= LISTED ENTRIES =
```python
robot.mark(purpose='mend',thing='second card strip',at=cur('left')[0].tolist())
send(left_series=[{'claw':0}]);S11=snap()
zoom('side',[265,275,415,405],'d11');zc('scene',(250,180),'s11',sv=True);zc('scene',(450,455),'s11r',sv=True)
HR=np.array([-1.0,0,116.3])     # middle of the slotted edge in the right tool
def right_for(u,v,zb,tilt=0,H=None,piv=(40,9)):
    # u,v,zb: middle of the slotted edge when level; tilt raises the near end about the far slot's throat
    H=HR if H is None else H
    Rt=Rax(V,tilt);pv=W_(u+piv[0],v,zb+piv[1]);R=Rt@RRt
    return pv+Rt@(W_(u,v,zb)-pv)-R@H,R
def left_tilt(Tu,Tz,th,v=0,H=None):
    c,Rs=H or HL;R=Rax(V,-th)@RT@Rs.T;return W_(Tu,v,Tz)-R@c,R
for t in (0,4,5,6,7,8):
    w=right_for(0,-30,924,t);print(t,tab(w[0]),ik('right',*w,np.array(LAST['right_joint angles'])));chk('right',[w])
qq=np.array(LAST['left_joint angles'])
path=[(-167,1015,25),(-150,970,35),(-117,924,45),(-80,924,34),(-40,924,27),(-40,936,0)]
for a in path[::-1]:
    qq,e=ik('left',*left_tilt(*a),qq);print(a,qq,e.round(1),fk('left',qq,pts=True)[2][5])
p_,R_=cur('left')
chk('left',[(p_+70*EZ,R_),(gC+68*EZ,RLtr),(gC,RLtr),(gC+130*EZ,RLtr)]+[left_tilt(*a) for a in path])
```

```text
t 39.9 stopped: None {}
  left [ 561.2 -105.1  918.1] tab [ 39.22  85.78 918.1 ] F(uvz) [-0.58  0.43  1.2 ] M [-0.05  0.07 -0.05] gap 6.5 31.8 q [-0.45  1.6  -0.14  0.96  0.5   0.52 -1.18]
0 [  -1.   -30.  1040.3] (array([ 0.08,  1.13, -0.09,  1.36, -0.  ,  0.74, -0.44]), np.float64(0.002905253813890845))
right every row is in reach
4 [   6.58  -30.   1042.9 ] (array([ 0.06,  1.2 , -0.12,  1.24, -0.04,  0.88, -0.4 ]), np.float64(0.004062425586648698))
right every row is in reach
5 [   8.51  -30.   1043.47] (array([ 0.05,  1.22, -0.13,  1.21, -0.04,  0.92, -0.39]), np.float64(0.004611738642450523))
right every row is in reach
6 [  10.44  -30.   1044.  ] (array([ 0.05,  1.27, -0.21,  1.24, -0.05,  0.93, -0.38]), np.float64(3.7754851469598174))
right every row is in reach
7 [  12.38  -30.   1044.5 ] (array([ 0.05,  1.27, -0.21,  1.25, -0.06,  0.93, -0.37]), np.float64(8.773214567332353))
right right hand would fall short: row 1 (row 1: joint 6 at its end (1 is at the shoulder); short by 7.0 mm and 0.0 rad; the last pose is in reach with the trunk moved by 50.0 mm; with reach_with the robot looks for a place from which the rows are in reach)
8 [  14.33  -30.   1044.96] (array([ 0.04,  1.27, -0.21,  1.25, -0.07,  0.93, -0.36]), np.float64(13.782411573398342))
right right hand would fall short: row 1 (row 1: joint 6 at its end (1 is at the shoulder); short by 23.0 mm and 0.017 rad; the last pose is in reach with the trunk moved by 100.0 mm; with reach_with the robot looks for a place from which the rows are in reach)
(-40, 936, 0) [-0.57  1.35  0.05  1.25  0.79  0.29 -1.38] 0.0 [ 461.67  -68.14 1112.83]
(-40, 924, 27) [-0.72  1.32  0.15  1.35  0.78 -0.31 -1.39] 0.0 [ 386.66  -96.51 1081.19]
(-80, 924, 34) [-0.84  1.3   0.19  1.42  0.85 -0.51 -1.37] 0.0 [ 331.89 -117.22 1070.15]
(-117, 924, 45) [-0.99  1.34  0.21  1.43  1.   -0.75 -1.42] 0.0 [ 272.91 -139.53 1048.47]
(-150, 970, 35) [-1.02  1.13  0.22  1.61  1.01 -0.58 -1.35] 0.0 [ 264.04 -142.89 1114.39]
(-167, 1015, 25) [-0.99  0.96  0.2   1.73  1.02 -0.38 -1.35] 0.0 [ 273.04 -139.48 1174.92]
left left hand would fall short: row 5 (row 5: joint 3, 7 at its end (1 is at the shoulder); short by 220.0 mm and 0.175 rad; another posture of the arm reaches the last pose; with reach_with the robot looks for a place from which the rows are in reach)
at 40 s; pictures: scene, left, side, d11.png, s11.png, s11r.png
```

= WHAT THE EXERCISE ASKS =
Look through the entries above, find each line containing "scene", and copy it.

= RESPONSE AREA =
zoom('side',[265,275,415,405],'d11');zc('scene',(250,180),'s11',sv=True);zc('scene',(450,455),'s11r',sv=True)
at 40 s; pictures: scene, left, side, d11.png, s11.png, s11r.png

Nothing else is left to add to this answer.